Cambodia is among the world’s most endowed countries that has not been drastically deforested yet. The government must take action against illegal logging now in order to prevent a chronic drought.

July 12, 2021

Author

Chaarvi Modi
Cambodia Must Overhaul Its Forestry Practices Before It’s Too Late
SOURCE: AFP

On June 17, the United States (US) embassy in Phnom Phen announced that it is prematurely ending its $21 million flagship forest protection programme in Cambodia over concerns of continued deforestation and the government’s silencing of activists who speak out against the destruction of natural resources. Despite having invested over $100 million towards the protection of the timber-rich Prey Lang Wildlife Sanctuary, it has lost approximately 38,000 hectares, or approximately 9%, of its total forest cover over the past few decades. In fact, all of Cambodia’s forests remain endangered as deforestation continues at frightening rates. Overall, Cambodia has lost nearly 2.2 million hectares of tree cover between 2001 and 2018, which accounts for a quarter of its entire forest cover.

Cambodia is home to some of the most biodiverse forests in the world. It also has one of the largest remaining forests in the region. The rich ecosystem of Cambodian forests includes a variety of rich habitats, including rainforests, grasslands, and marshes. Its forests are also home to 55 globally threatened species, including gibbons, Asian elephants, nearly 45% of Cambodia’s bird species, and one-third of the country’s bat species. As threatened species lose their habitat at an alarming rate due to a disproportionate increase of human activity, the destruction of the forests makes it an issue with global ramifications. Rampant illegal hunting with wire snares, many mammals, lizards, birds, and reptiles are caught and sold in local markets or exported to China and Vietnam. 

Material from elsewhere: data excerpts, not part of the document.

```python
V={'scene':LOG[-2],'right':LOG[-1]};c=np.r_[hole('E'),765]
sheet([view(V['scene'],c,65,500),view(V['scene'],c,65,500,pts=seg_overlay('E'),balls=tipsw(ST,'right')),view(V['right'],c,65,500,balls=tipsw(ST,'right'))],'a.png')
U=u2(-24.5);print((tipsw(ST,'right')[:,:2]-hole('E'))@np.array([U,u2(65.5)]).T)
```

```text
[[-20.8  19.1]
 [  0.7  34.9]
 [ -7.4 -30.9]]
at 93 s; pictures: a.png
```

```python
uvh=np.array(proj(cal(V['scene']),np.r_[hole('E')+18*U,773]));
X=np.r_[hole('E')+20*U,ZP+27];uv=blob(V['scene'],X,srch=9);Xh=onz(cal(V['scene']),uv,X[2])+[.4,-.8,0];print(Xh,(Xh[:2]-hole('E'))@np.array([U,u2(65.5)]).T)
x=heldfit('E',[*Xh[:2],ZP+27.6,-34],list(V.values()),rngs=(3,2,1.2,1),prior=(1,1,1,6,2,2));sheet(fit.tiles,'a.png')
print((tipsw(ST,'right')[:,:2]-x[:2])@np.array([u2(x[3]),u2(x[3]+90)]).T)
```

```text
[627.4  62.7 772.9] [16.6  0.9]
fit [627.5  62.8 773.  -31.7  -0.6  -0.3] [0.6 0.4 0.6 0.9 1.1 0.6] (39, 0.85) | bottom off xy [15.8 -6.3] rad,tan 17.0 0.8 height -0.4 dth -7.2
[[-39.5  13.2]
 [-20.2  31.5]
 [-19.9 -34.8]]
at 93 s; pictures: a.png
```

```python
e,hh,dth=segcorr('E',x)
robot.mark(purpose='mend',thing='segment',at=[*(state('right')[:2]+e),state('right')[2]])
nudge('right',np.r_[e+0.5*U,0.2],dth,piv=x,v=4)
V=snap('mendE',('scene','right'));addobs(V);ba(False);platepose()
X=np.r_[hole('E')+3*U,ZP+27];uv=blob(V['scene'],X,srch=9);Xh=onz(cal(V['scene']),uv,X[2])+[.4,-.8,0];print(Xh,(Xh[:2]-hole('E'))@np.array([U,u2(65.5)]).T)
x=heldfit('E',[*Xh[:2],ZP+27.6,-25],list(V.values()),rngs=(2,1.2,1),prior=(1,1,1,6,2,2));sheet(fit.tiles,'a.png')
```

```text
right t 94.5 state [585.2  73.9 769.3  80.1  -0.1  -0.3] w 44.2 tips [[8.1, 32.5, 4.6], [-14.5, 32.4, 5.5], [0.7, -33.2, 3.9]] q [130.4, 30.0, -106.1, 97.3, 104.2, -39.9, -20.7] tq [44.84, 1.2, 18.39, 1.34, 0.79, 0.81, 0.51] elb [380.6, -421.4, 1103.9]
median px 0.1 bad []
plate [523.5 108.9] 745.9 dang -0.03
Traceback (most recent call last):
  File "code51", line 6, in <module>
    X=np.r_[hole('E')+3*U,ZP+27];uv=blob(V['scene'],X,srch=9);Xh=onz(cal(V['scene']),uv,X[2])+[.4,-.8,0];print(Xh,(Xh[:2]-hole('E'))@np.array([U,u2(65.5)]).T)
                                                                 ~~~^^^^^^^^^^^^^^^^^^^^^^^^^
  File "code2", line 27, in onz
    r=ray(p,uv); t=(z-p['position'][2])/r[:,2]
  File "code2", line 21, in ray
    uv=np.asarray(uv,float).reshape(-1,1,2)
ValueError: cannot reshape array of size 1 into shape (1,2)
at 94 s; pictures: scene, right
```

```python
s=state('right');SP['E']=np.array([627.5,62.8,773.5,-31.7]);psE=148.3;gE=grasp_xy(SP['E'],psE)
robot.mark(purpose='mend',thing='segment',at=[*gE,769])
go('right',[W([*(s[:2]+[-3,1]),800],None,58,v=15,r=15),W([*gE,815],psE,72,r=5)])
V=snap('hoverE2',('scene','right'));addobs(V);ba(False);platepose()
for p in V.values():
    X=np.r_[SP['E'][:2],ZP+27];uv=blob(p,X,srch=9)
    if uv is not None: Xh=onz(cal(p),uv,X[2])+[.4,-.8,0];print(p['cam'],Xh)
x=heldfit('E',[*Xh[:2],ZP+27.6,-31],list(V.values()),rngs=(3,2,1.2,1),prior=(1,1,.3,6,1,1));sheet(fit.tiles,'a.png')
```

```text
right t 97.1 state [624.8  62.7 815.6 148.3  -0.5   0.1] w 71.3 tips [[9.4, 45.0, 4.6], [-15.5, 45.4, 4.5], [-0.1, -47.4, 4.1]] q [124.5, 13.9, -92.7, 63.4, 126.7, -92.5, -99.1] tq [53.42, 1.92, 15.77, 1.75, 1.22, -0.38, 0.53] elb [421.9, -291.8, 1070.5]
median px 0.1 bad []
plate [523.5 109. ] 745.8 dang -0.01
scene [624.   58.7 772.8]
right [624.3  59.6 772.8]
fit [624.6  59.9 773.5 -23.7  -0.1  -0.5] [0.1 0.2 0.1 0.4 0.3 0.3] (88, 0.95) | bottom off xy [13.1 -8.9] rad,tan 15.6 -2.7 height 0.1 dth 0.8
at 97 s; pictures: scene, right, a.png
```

Apart from sustaining exotic wildlife, the protected area is home to 538 plant species and 80% of the most endangered indigenous tree species in the country. Crucially, the forests also support the daily livelihood of almost 80% of the population. However, logging for domestic purposes remains largely unregulated. As a result, multiple highly-prized timber species, such as rosewood, have already become extremely scarce. Loggers have also begun to cut down other valuable species, while new roads are cutting into sensitive areas breaking up habitats and facilitating illegal logging and poaching.

If logging and hunting activities continue at current rates, Cambodia faces the risk of widespread drought and flash floods, which would severely change its climate and farming practices. It would also potentially bring in a host of other problems, including eventual desertification, soil erosion, fewer crops, and increased greenhouse gases in the atmosphere. 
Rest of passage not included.